I've using a 64-bit Ubuntu running 18.04.1 LTS.
One of the things that seem to be problematic is insight doesn't seem to be processing 64 bit (it may be expecting a 32 bit since it converts my registers to EAX when I try to use RAX).
So, I tried using a different makefile (from the author's website: http://duntemann.com/assembly.html)
I changed from using:
sandbox: sandbox.o
ld -o sandbox sandbox.o
sandbox.o: sandbox.asm
nasm -f elf64 -g -F stabs sandbox.asm -l sandbox.lst
to
sandbox: sandbox.o
ld -o sandbox sandbox.o -melf_i386
sandbox.o: sandbox.asm
nasm -f elf -g -F stabs sandbox.asm -l sandbox.lst
but, while that built, the debugger went into an infinite loop. :P
Before attempting that change at the command-line it seemed that the debugger is not stepping through the code correctly (misinterpreting opcode and mnemonics and resultingly producing garbage output).
I had some real basic ASM experience and an amatuerish level of C++ more than ten years ago; I'm not real well versed in Linux but would like to become eventually competent in all three of these.
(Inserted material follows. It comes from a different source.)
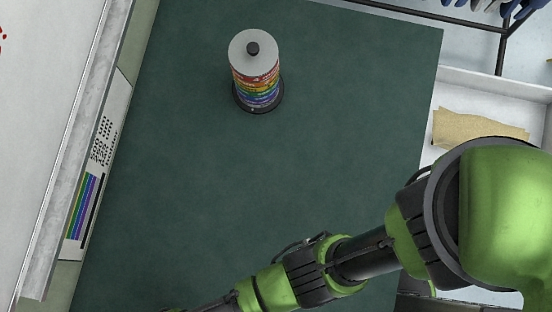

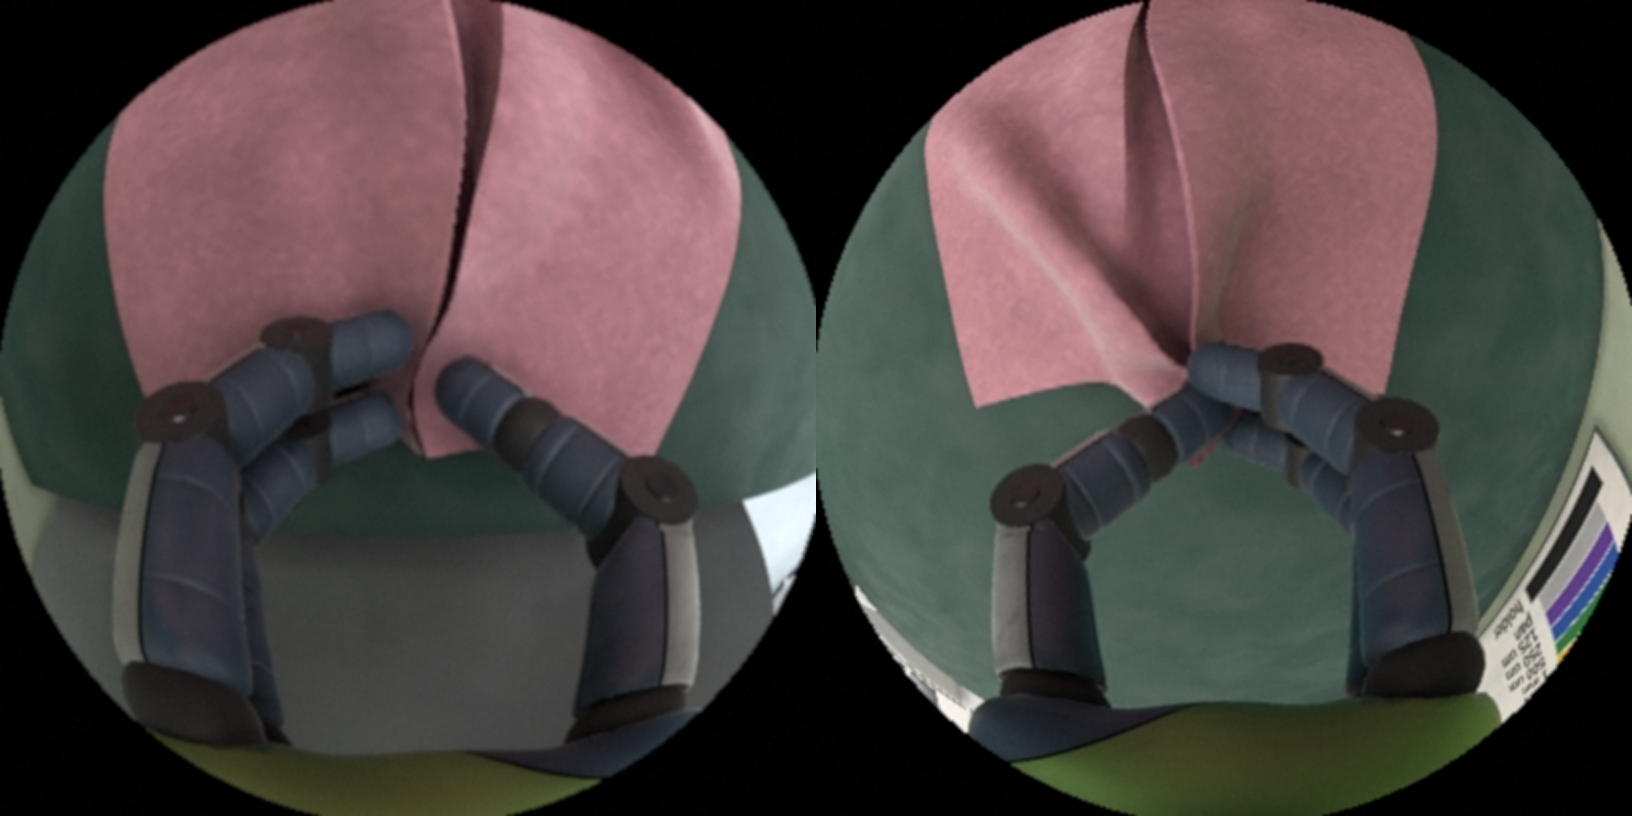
Anyway, if I have to throw away insight or modify it somehow what will be a good course to try to proceed through this book and onto programs that actually work on my linux distro (and have a debugger that maybe is better than gdb for assembly).
I suppose the real question is how to set up an environment that allows me to proceed through this book (and other tutorials). I'm contemplating getting a raspberry pi and learning ARM assembly instead... but in the meantime I'd like to work with this laptop and (complete and accessible -- if somewhat dated) textbook if possible.
Thanks in advance for any response.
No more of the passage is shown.